EMTs during hospital visit
EMTs during hospital visitUnited Hatzalah

After the Shabbat preceding Rosh Hashanah, United Hatzalah volunteer EMTs Aharon Avital, Tomer Tzenani, Yossi Cohen, Naftali Friedman, Adi Avivi, and Lior Filshteiner were summoned to the home of Yaron and Limor Golan in Hod Hasharon. Limor had just suffered a heart attack. To complicate matters more, Limor was 39 weeks pregnant when the heart attack occurred.

“I was sitting in the living room watching TV when I heard a noise in the bedroom,” Yaron recounted. “I saw Limor on the floor and I rushed over to her and tried to wake her up. She didn’t respond. I called a neighbor for help. He began performing CPR on her. I didn’t know what to do so I called the emergency number for an ambulance.”

Aharon Avital, head of the Hod Hasharon team for United Hatzalah together with EMT Yossi Cohen were the first responders at the scene. The pair arrived in less than three minutes and immediately took over CPR from the neighbor. Aharon and Yossi attached a defibrillator and administered an electric shock. The two spared no efforts in saving the life of the young mother and that of her unborn baby. Moments later they were joined by four other volunteer EMTs from their local team who joined their efforts.

A mobile intensive care ambulance arrived sometime later and after more than 30 minutes of active CPR, the combined team managed to restore a steady pulse. Limor even started breathing again independently. She was rushed to the maternity ward at Meir Medical Center for an emergency C-section, which was successful in saving her child’s life. Limor was then treated in the hospital for her heart attack and later regained consciousness in the hospital and awoke to meet her healthy little boy, the couple’s first.

This past Friday, the United Hatzalah volunteers were invited by Yaron to reconnect with the family in the hospital. During the meeting, Yaron and Limor shared their profound gratitude with the team of first responders and thanked them for their quick arrival and lifesaving intervention.

Yaron thanked the volunteers for saving the lives of his wife and son. “You saved my wife’s life and my son’s and in truth mine as well as I’m not sure I would have survived this had they both died. You arrived so quickly and treated my wife with expertise, commitment and caring that I have no words to thank you. You’ve literally saved us. I now know that I have to do a CPR course.
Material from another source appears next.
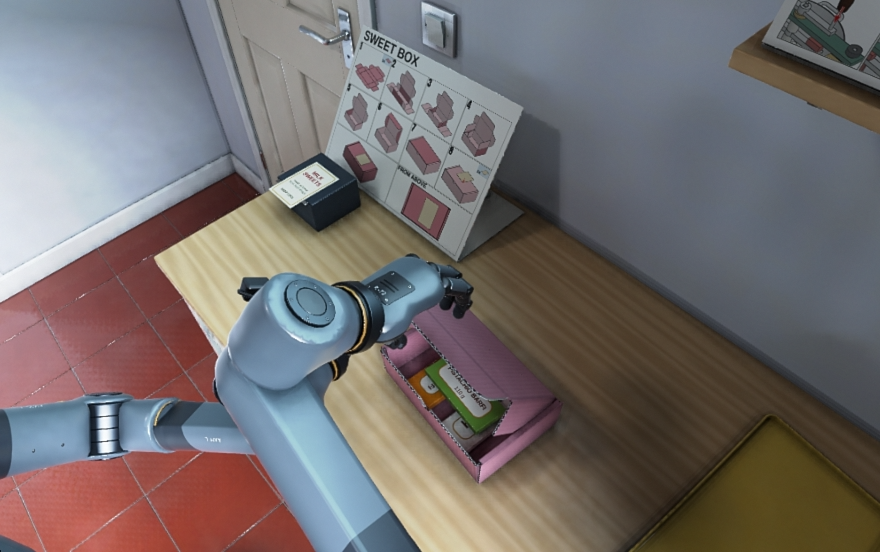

Every family should do this. It is imperative. I was upset at myself that I didn’t know what to do when my wife collapsed. You people, who don’t know me and don’t know my wife came to save her life. You volunteered their time. I too will now volunteer to go out and help others. I am committed to this and it will happen.”

“This was the most moving CPR I have ever done,” said Aharon, who has performed dozens of emergency CPRs during his years volunteering as an EMT. “As I ran into the house I saw what tragedy could befall the family if Limor wasn’t saved. Limor who was unconscious, the baby who was about to be born, and Yaron whose life was literally crashing down around him in a moment. I knew that we needed to save Limor and prevent this tragedy from occurring.”

Aharon added: “When Limor woke up on Monday, two days after the incident, Yaron called me and asked if I could come with the team who saved her to visit them and meet the new baby. I gathered the crew of volunteers and we ended up coming in to visit them a bit later in the week so as to give Limor time to heal after her ordeal and surgery. We spent some time with them and I was pleased to see that everyone was recovering. I have never seen a miracle quite like this.”

Limor and her son, being fully recovered, were released from the hospital before Yom Kippur.